Mental health break, Phanatic edition

      2 Comments on Mental health break, Phanatic edition

To take the edge off my latest rant against GOP debt-ceiling fanaticism — really, this issue gets me angry like nothing in politics since the emergence of Sarah Palin — here’s a post about a different kind of fanatic: video of the Phillie Phanatic getting hit by a foul ball.

Ha! (Hat tip: Jim Kelly. Apologies to Marty West. Well, not really.)

2 thoughts on “Mental health break, Phanatic edition

  1. gahrie

    As to the issue of fanaticism, and the underlying issue of economic responsibility:

    The Democratic President has produced no plan to deal with the debt (beyond platitudes) and rejected the proposal of his own debt commission. His budget was rejected by a vote of 97-0 in the Senate.

    The Democratically controlled Senate has produced no plan to deal with the debt, and no budget for over 800 days.

    The Republican controlled Congress has now submitted two different plans to deal with the debt (Ryan and cap, cut and balance) and submitted a budget, after the Democratically controlled House failed to do so for two years.

  2. Brendan Loy Post author

    As you know, because I’ve posted about it repeatedly (and I even linked some of those posts in my latest rant), I agree with you that Obama has failed to lead on the debt. And I also agree that the Senate’s failure to produce a budget is an epic #FAIL, as we say on Twitter.

    Further, while I believe the Ryan plan is deeply flawed and CCB is basically a farce, I will give the GOP credit for putting pen to paper and proposing budgets, however wrong-headed (and nakedly political) they might be.

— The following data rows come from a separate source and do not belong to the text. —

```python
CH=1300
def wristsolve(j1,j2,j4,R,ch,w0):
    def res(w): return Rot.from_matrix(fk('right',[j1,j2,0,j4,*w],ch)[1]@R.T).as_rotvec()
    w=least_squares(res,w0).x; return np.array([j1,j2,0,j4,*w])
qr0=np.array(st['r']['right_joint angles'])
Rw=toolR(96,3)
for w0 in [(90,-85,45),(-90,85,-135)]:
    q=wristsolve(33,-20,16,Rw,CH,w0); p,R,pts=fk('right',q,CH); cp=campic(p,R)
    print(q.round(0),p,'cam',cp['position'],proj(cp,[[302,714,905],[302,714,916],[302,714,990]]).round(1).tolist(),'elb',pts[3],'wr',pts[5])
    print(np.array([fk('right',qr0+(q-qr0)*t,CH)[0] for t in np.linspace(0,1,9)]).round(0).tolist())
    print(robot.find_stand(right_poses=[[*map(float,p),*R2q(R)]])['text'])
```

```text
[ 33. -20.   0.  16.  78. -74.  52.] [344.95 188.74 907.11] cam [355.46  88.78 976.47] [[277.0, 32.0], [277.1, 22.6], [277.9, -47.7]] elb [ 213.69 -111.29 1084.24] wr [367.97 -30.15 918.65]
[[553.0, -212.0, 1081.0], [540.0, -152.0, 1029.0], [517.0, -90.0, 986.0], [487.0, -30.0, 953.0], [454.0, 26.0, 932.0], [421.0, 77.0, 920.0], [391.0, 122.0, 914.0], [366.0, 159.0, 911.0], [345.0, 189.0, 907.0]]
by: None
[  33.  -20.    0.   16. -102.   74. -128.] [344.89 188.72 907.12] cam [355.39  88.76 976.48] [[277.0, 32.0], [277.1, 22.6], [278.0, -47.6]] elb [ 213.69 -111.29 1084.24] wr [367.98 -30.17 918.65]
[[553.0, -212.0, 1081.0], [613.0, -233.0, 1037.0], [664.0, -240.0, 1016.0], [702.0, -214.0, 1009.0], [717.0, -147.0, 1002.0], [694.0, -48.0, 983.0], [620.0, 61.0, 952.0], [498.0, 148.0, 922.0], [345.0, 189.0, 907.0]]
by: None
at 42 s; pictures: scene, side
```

    That doesn’t change the fact that it’s the GOP which is using the threat of “semi-default” (in AMLTrojan’s well-chosen words) to hold a gun to the economy’s head, hoping to extract concessions in exchange for the routine “housekeeping” step — the mathematically necessary expedient — of raising the debt ceiling, despite the fact that, and I repeat…

    If Congress doesn’t want Treasury to spend money, then CONGRESS SHOULD NOT PASS LAWS TELLING TREASURY TO SPEND MONEY. For Congress to pass such laws, and then fail to pass laws creating sufficient revenue to cover the spending it has required, and then say, “But don’t borrow any more money,” is complete and utter lunacy, unsupportable by anyone capable of elementary arithmetic.